Rosja: jeden rząd, jedna nacja – czy grozi nam powtórka z przeszłości?
Amerykańską ideę integracji etnicznej skrytykował rzecznik patriarchatu moskiewskiego
ks. Wsiewołod Czaplin. Duchowny wskazał na niedoskonałość tej koncepcji w rozwiązywaniu
problemów narodowościowych i międzyreligijnych w USA i Rosji. Artykuł ks. Czaplina
na ten temat pojawił się w grudniowym numerze gazety „Ruś Dierżawnaja”, a motywem
do jego napisania stała się debata nad projektem państwowej strategii dotyczącej polityki
etnicznej w Rosji.
Ks.Wsiewołod Czaplin uważa, że w Rosji, podobnie jak w
USA, nie można stosować polityki „narodowego tygla”, „wytapiającego” nowe społeczeństwo
i naród. Podkreśla bogactwo i różnorodność kulturową narodów. „Żydzi to najlepsi szachiści,
a osoby pochodzenia afrykańskiego najlepiej grają w kosza” – czytamy w cytowanym artykule.

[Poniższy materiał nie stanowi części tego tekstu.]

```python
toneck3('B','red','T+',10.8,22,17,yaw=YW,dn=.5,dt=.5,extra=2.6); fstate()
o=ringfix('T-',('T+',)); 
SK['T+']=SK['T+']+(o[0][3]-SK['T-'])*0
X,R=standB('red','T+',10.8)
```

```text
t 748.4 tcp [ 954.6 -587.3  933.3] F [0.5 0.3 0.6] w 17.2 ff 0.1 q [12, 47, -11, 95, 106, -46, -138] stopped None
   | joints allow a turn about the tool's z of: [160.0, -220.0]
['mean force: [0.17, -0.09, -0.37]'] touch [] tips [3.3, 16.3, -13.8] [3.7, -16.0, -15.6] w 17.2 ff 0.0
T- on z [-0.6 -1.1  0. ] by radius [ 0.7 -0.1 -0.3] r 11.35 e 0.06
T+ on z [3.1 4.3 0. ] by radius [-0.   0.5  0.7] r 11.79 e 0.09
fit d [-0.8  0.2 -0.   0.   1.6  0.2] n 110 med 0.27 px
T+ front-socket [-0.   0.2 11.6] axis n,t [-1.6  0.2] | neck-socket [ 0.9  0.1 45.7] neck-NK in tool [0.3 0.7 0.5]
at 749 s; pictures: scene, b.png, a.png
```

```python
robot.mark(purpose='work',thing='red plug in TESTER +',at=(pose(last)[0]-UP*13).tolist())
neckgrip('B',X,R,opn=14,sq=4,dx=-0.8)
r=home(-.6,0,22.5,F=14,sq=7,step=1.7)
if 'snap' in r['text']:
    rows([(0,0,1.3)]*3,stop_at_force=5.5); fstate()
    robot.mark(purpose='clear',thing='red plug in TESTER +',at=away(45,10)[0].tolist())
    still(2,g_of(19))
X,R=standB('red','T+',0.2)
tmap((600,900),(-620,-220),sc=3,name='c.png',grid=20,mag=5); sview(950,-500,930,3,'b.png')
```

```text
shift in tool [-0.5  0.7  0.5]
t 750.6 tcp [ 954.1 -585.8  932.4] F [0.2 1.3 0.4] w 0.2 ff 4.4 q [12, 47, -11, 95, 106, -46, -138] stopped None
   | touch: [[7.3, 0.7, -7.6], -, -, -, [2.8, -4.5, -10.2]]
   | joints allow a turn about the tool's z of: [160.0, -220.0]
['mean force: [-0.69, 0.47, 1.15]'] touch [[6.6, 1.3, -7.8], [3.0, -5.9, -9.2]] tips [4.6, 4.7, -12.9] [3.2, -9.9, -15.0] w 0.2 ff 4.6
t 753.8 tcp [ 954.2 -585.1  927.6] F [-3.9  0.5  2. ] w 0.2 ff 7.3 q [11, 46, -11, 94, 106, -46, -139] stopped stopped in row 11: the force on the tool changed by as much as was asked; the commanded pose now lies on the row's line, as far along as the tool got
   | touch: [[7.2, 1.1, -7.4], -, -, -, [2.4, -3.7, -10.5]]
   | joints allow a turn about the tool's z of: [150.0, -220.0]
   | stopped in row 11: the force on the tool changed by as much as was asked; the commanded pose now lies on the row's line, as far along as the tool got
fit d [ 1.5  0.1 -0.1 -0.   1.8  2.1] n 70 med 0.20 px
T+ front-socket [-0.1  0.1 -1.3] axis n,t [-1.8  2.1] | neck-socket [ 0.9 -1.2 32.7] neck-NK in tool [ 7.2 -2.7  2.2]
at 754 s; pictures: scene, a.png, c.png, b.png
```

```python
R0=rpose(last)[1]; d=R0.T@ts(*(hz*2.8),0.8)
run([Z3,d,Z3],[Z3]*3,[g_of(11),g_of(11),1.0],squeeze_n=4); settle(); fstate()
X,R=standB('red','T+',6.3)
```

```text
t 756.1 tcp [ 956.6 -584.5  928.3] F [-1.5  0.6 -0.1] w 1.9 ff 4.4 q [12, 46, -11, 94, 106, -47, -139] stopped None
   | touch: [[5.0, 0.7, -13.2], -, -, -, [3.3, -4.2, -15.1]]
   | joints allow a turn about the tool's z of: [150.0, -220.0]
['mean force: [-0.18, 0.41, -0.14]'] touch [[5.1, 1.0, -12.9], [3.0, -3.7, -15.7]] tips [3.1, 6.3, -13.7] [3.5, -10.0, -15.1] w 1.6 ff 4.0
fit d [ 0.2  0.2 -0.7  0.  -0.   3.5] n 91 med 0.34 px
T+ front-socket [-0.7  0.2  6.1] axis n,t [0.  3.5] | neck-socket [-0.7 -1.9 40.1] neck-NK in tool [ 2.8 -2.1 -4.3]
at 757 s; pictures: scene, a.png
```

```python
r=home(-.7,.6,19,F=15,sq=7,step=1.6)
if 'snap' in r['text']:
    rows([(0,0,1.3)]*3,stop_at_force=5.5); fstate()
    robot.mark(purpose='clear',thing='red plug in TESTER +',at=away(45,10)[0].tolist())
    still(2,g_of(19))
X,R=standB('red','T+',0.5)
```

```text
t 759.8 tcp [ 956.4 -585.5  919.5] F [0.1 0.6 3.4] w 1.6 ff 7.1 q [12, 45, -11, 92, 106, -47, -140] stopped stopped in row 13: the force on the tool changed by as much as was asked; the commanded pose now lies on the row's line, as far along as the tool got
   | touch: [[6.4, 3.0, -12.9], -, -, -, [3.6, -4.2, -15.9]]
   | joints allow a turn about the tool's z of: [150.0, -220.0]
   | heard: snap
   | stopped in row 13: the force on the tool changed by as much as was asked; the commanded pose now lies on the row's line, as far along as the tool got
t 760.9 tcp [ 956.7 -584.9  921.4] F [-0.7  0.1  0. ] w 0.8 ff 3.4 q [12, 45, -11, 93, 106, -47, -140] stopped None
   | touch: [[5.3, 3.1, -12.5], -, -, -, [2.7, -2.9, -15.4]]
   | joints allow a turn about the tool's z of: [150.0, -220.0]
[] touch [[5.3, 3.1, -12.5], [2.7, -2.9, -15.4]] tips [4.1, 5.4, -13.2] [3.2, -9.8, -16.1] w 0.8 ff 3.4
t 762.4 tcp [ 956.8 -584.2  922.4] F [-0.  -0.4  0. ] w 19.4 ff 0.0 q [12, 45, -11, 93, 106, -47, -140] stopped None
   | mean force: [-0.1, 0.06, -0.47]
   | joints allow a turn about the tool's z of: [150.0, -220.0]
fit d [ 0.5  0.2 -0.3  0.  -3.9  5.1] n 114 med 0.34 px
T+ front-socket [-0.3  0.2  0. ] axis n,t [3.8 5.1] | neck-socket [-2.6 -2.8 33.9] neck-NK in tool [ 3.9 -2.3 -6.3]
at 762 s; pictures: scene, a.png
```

Prawdziwa mądrość polityki narodowościowej polega na zrozumieniu, jaka jest rzeczywistość,
i budowaniu na tej podstawie nowej rzeczywistości. Wszelkie próby podporządkowywania
tej polityki jakiejś ideologii kończyły się niepowodzeniem. W Rosji oprócz pełniącego
dużą rolę narodu rosyjskiego mieszkają jeszcze inne narody posiadające własną kulturę,
religię, styl życia, zwyczaje, „różniące się od tradycji moskiewskich, petersburskich
czy saratowskich”. Nie należy zmuszać tych narodów do zmiany tego porządku, ponieważ
owa różnorodność ubogaca państwo rosyjskie. Ważne, żeby jedni drugich nie przymuszali
do przejmowania swoich zwyczajów jako jedynie obowiązujących. Według ks. Czaplina
Zachód „nie ma prawa do pouczania innych”, ponieważ jedynie powiela poglądy, które
Rosja zdążyła odrzucić jako szkodliwe i niebezpieczne.
Zagrożeniem dla Europy
jest próba utworzenia jednego państwa z odrzuceniem pierwotnej idei Europy jako wspólnoty
państw narodowych zachowujących swoje tradycje.